Dix-sept ans plus tard, la situation de Bayrou rappelle un peu celle du Chirac d’alors, qui ne nourrissait aucun doute sur sa bonne étoile et faisait pareillement sourire quand il parlait au futur, et non au conditionnel, de ce qu’il ferait : même présomption d’usure après deux échecs successifs à l’élection présidentielle ; même isolement provoqué par le passage à la concurrence de leurs principaux lieutenants ; même tentation, chez eux, de renvoyer dos à dos les solutions du passé, de gauche comme de droite. Celles qui, selon Chirac, avaient provoqué la fameuse “fracture sociale”. Celles contre lesquelles Bayrou veut réagir, s’il est élu, par l’union nationale…

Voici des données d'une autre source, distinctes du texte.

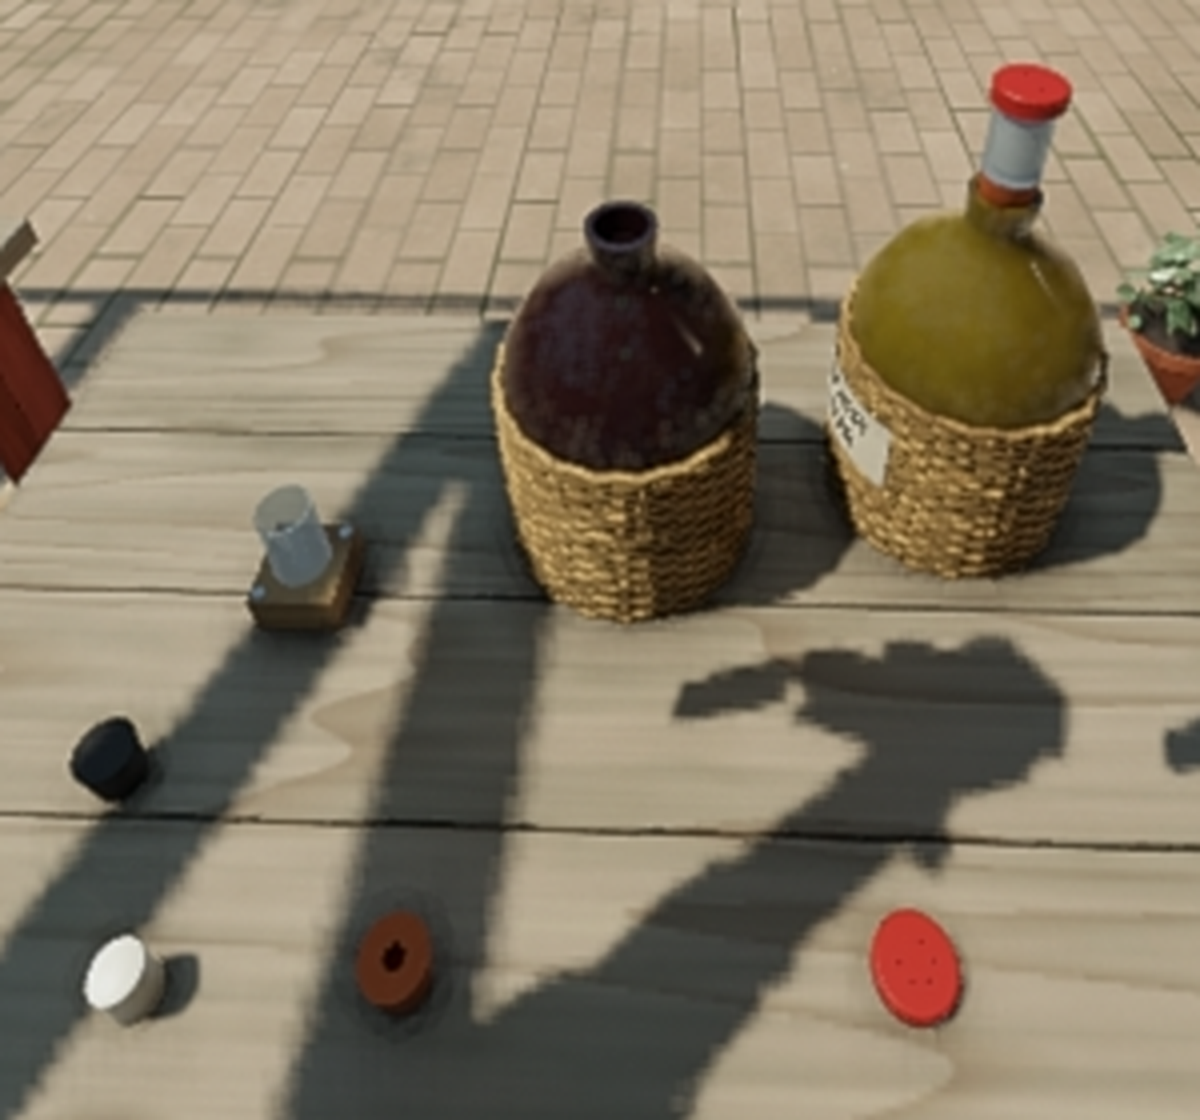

Bien sûr, comparaison n’est pas raison : Chirac, même lâché par la moitié du groupe RPR de l’Assemblée, gardait la main sur un parti puissant et riche – d’où les difficultés des balladuriens pour se financer (lire l'article de Gilles Gaetner : "Karachi : l'Elysée dans la ligne de mire") – , alors que Bayrou a vu la quasi-totalité de ses députés rejoindre Sarkozy en 2007.

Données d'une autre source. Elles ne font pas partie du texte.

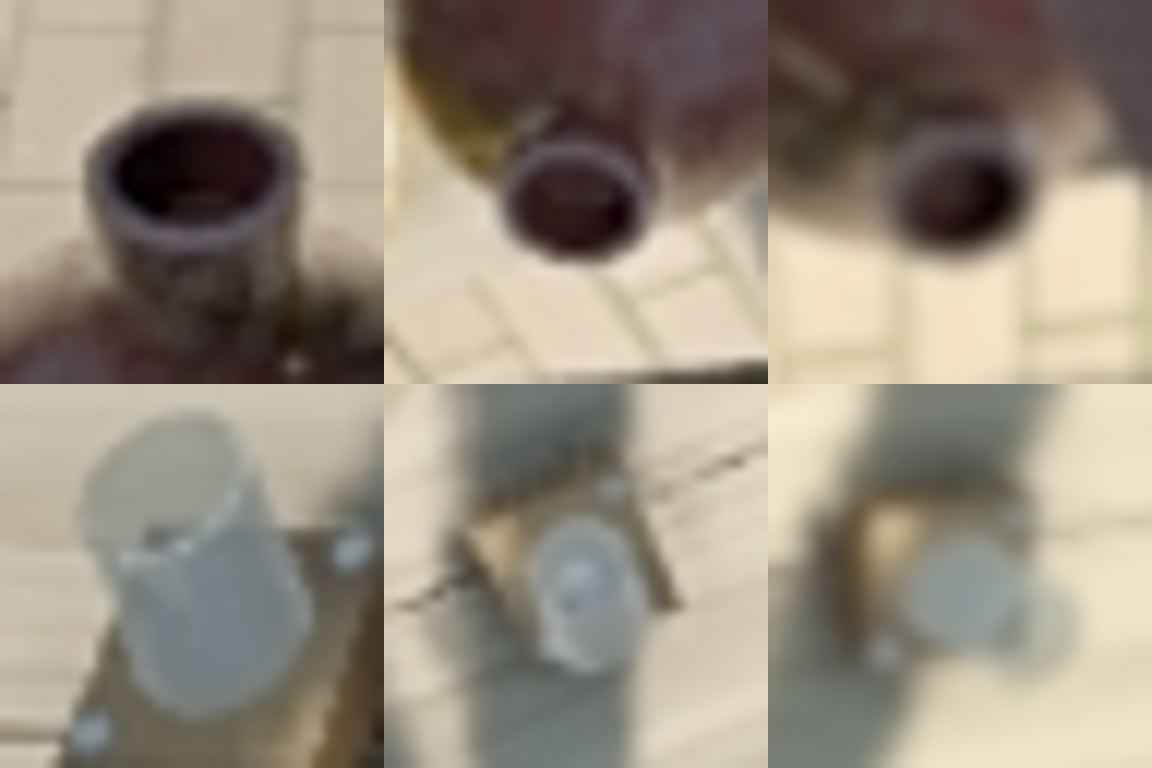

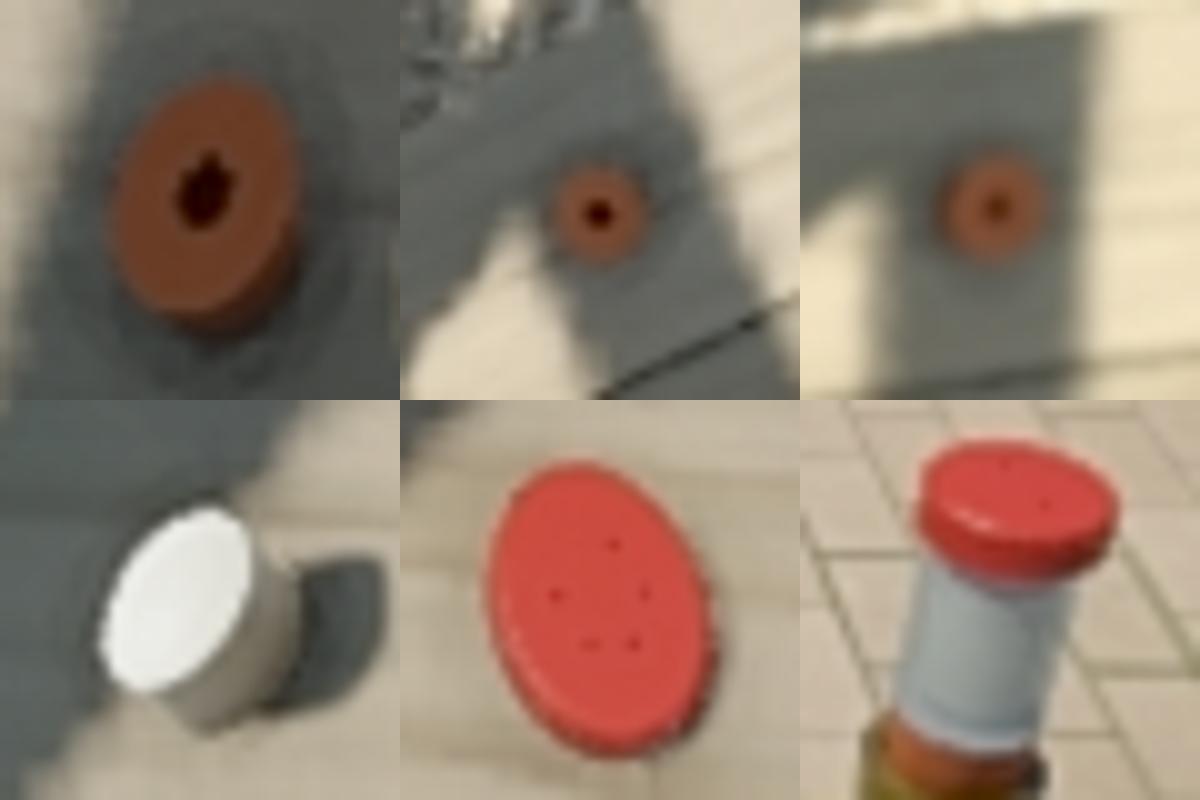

Mais en même temps, la crise est passée par là. Et l’ébauche d’une “troisième voie”, qui avait pu séduire les Français quand Chirac l’avait esquissée, en 1995, au sortir de l’impitoyable guerre des clans qu’avait été la seconde cohabitation, semble les séduire plus encore au crépuscule d’un quinquennat prodigue en psychodrames et, tempête économique oblige, en promesses non tenues et en nouveaux chômeurs.
Conséquence directe du désarroi ambiant ? Jusqu’alors marginal, le souhait d’un gouvernement d’union – comme en 1944 pour reconstruire le pays ou, dans une moindre mesure, comme en 1958, pour faire naître de nouvelles institutions – semble devenu majoritaire dans l’opinion. Selon une étude réalisée pour RMC par le CSA, et rendue publique le 15 décembre dernier, 55 % des Français souhaitent ainsi voir se constituer “un gouvernement d’union nationale après l’élection présidentielle, regroupant des personnalités politiques de gauche, de droite et du centre”.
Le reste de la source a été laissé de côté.